I guess I am worried that you're not seriously considering the "What if?" re: him not taking real steps to get help. This situation sounds like many other addiction/illness/denial situations, and the really hard, sad, complicated fact is: not everyone chooses to help themselves or take concrete steps in that direction.
The reason it is so important to get clear that you *may* find yourself in a position to have to make choices for you and your kids if things continue to be really unhealthy is that - IMHO - getting clear about what you feel is a minimum of healthy behavior you and your kids need from him and with him is key to you standing your ground and him understanding what he risks losing if he doesn't take this seriously.

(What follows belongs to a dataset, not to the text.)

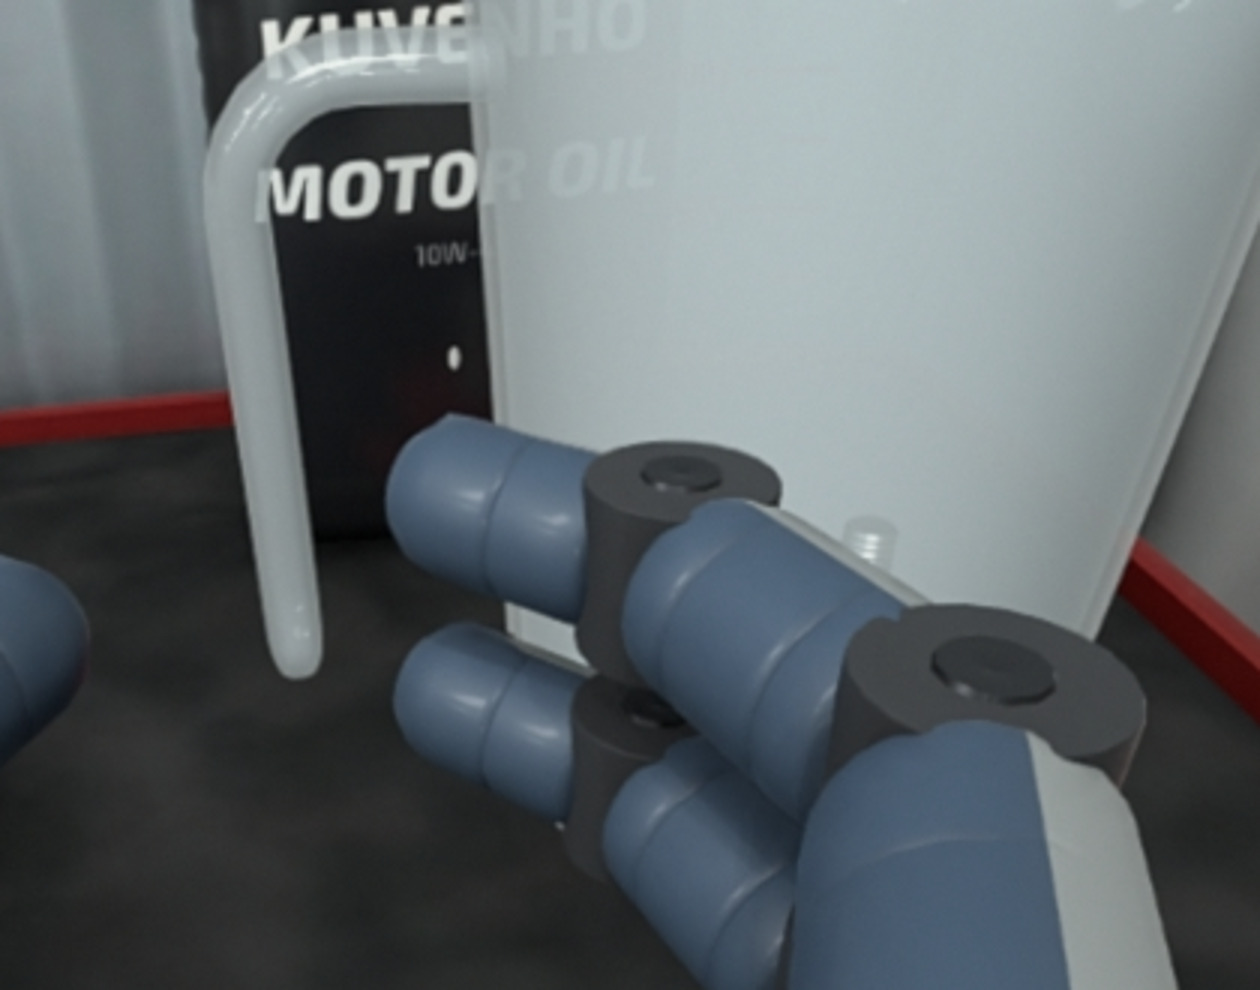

I'm not talking about threatening him with walking out or anything like that at this time. But I am talking about you having serious talks with yourself and him re: his unwillingness to 1) acknowledge that the present situation is unhealthy and unsustainable; 2) take real steps to trying to see both his "issue" and possible solutions differently, and then work on them, and 3) how a lack of action/progress on his part would affect you and your kids and why this is so serious.
If you continue to have an enabling "I'll just try to model and hope he follows along" attitude with no plan or feeling that there is such a thing as "too much" in this situation where you'd have to take serious steps on behalf of yoruself and your kids, he most likely won't feel like he needs to change, because what will he lose? Nothing. If nothing will change no matter how bad it gets, why change?
Hopefully early on in these new steps your taking he'll hear/feel something that will inspire him to address all this himself, so he feels better and his family is better off. But from experience dealing with many many families with similar dynamics (from what you've said so far), if the other partner isn't clear that this could get really serious and that you're willing to do what you need to for your health and wellbeing and your kids' wellbeing, often the partner with the major issue stays in denial and everything just deteriorates.
That's why I'm so glad you'll go to counseling for yourself, no matter whatever else happens. That's really important.
Re: the bank account, does he have direct deposit for his paycheck? It really doesn't matter what other accts you have (joint or separate) if his paycheck goes into an acct that you have no access to. You'd still have to depend on him to transfer the money to your acct so you could manage things, and he could mis-spend before doing that. If you're going to manage your funds, you need access to wherever the money is deposited, WHEN it's deposited. But if he gets paper paychecks and signs them over to you, then the above isn't an issue.
You're taking great great steps... I just hope you'll look at his willingness (or lack thereof) to take even baby steps towards healthier behavior (and yes, putting back the mountain dew is a tiny baby step, but I'm talking bigger steps than that initially to show he's really considering that this is a big issue) and figure out your own needed steps in accordance to how well/how badly things seem to be moving.
Best of luck to you... it's such a hard situation but there are solutions, if you're both willing to be open and work hard on each of your parts.